Tanpa diduga, Gus Dur mengajak KH. Said Aqil keluar.
“Yuk, kita jalan sebentar,” ucapnya singkat.
Mereka menelusuri sejumlah masjid di Kota Nabi. Namun langkah itu bukan sekadar untuk menikmati suasana malam. Gus Dur memiliki maksud tertentu: mencari seorang wali Allah.
Di sebuah masjid, KH. Said Aqil melihat seorang pria bersorban putih sedang mengajar para santri. Raut wajahnya tenang, tutur katanya lembut. Ia pun berbisik,
“Gus, apakah dia wali?”
Gus Dur hanya menggeleng.
“Bukan.”
Perjalanan berlanjut. Di tempat lain, tampak seorang lelaki dengan dahi menghitam karena sering bersujud. KH. Said Aqil kembali bertanya,
“Kalau yang ini?”
Gus Dur kembali menjawab singkat,
“Bukan.”
Hingga akhirnya Gus Dur berhenti. Di sudut masjid terlihat seorang pria bersorban sederhana, duduk bersimpuh di atas sajadah. Ia tidak mengajar, tidak pula dikelilingi orang, hanya larut dalam kekhusyukan. Dikutif berbagai sumber. Selasa, (30/12/2025).
Gus Dur menunjuknya pelan.
“Dialah wali itu.”
KH. Said Aqil terdiam. Sosok tersebut terlihat biasa saja, bahkan nyaris tak mencolok. Setelah mendekat, mereka memperkenalkan diri dan menyampaikan maksud kedatangan: memohon doa dari seorang wali Allah di tanah suci Madinah.

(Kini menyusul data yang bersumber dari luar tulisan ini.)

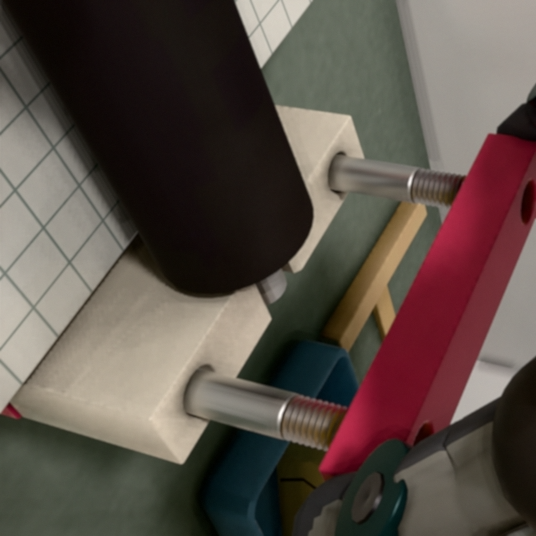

Orang itu mengangkat kedua tangannya dan mendoakan Gus Dur agar selalu berada dalam ridha Allah, diampuni segala dosanya, serta diberi keberkahan dan kesuksesan dalam hidup.
Usai berdoa, sang wali berdiri lalu melangkah pergi perlahan sambil membawa sajadahnya, menggumam lirih seolah enggan dikenal atau dipuji.
Malam Madinah kembali hening. Gus Dur dan KH. Said Aqil pun pulang dengan sebuah hikmah mendalam:
wali Allah kerap hadir dalam kesederhanaan, tersembunyi di balik ketulusan yang tak mencari pengakuan.